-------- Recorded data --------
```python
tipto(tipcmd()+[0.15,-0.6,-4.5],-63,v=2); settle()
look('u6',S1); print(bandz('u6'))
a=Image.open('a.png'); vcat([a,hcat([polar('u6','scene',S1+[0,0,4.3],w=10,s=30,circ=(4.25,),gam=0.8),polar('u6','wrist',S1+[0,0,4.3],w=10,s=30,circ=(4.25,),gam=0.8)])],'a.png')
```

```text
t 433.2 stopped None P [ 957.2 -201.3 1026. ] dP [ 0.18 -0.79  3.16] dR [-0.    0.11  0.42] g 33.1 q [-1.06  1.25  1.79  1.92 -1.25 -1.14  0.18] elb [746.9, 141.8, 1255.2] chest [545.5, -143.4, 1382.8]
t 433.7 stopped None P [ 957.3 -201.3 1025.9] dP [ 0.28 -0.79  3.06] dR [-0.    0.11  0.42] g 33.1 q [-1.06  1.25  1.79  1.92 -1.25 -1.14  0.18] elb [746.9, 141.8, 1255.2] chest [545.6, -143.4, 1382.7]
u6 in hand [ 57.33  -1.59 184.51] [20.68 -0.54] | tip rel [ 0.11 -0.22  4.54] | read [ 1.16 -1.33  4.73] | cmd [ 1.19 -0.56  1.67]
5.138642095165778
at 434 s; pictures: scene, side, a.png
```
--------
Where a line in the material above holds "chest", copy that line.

t 433.2 stopped None P [ 957.2 -201.3 1026. ] dP [ 0.18 -0.79  3.16] dR [-0.    0.11  0.42] g 33.1 q [-1.06  1.25  1.79  1.92 -1.25 -1.14  0.18] elb [746.9, 141.8, 1255.2] chest [545.5, -143.4, 1382.8]
t 433.7 stopped None P [ 957.3 -201.3 1025.9] dP [ 0.28 -0.79  3.06] dR [-0.    0.11  0.42] g 33.1 q [-1.06  1.25  1.79  1.92 -1.25 -1.14  0.18] elb [746.9, 141.8, 1255.2] chest [545.6, -143.4, 1382.7]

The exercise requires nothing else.